De onderschatte rijkdom van het jaar 1000

De archeoloog Annemarieke Willemsen springt op van haar stoel en loopt naar de muur van haar werkkamer vol boekenkasten. Daar is nog net plaats voor een grote kaart van Nederland met de archeologische vindplaatsen van tussen 900 en 1100. Een volstrekt ten onrechte vergeten periode in de Nederlandse geschiedenis, vindt Willemsen. Ze is conservator Middeleeuwen van het Rijksmuseum van Oudheden in Leiden en zojuist heeft ze met haar team een schitterende tentoonstelling over precies dat onderwerp voltooid. Drie jaar heeft ze er aan gewerkt, en nu vraagt de argeloze journalist tegenover haar zich hardop af hoeveel kloosters er toen eigenlijk in Nederland waren, tientallen misschien wel? Hijzelf kent eigenlijk alleen het klooster van Egmond.

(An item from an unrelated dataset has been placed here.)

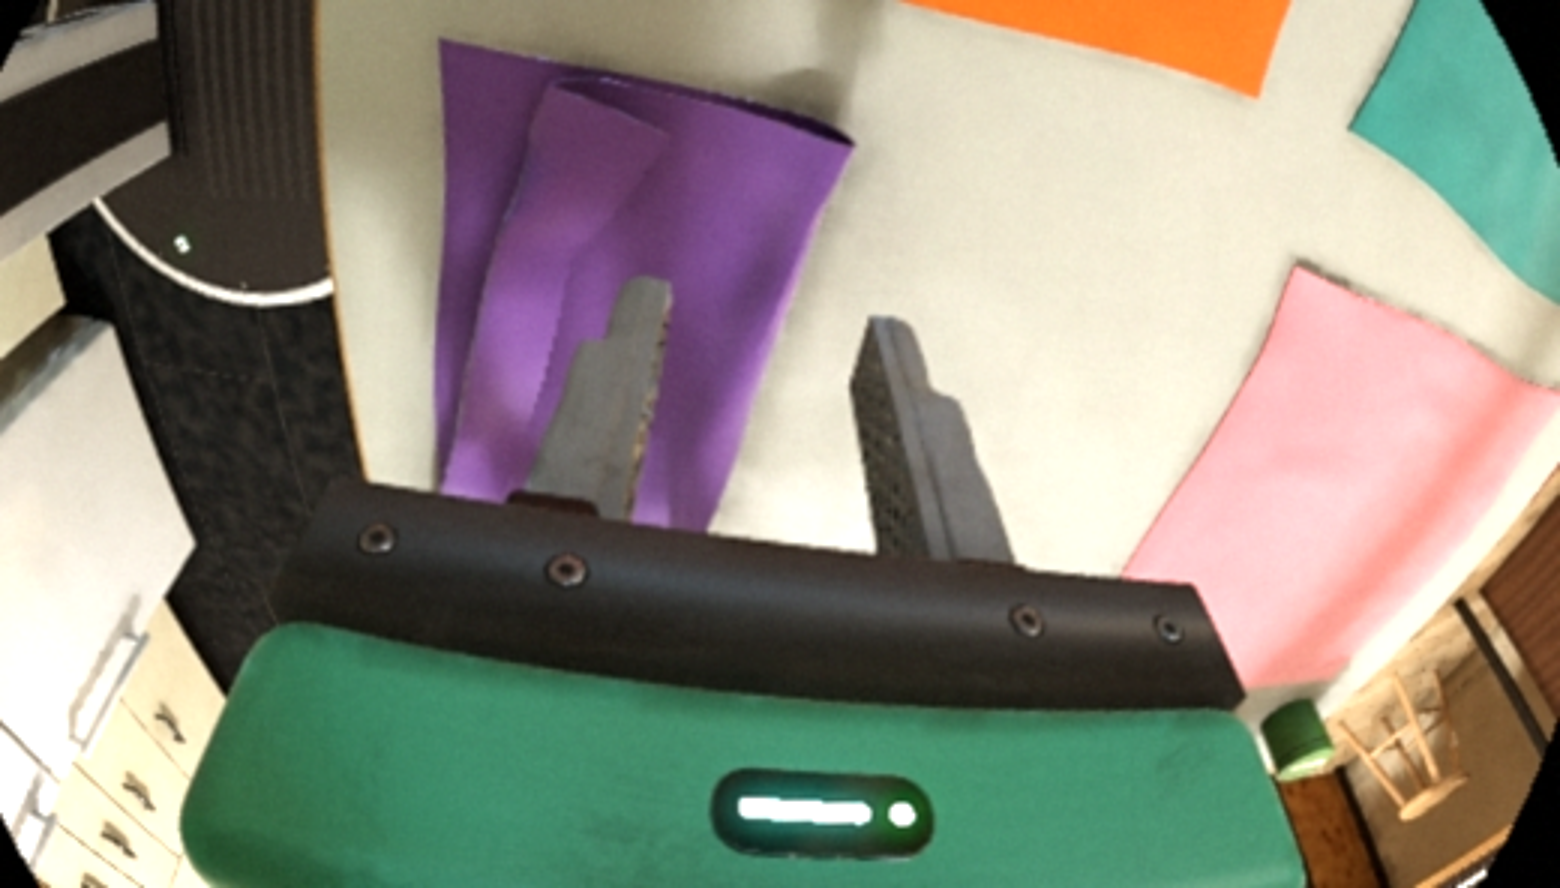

„Tientallen kloosters? Honderden!”, zegt Willemsen verontwaardigd, en met haar rechterhand gebaart ze over het Maasgebied, daar staan de meeste. „Ze staan er niet eens allemaal op, anders werd de kaart te vol.” Daarna gebaart ze over het kustgebied. Ja, in Holland zijn er inderdaad maar een paar, vooral Egmond eigenlijk.

Willemsen kan het niet vaak genoeg zeggen. Ook voor deze tijd kijken de meeste historici en archeologen altijd maar naar Holland. Terwijl de grote geschiedenis van deze eeuwen rond het jaar 1000 zich elders afspeelt: in het Maasgebied bijvoorbeeld, en in het machtige graafschap Hamaland, in het IJsselgebied. Willemsen: „Van Hamaland heeft óók nooit iemand gehoord. En wie kent het klooster van Thorn? Dat is een abdij die door alle Duitse keizers wordt begunstigd. En het blijft een door adellijke dames geleide abdij tot in de 18de eeuw! In dat Maasgebied zit in deze tijd de machtsconcentratie en de luxe, net als in het noorden van Friesland. Dáár vind je de sieraden waarmee je in deze tijd in heel Europa voor de dag kunt komen. De Duitse keizer Otto II en zijn Byzantijnse vrouw Theophanu kwamen graag in Nijmegen, hun zoon Otto III is in die buurt geboren. Wie weet dat? Onze traditionele geschiedschrijving is zó Hollando-centrisch!”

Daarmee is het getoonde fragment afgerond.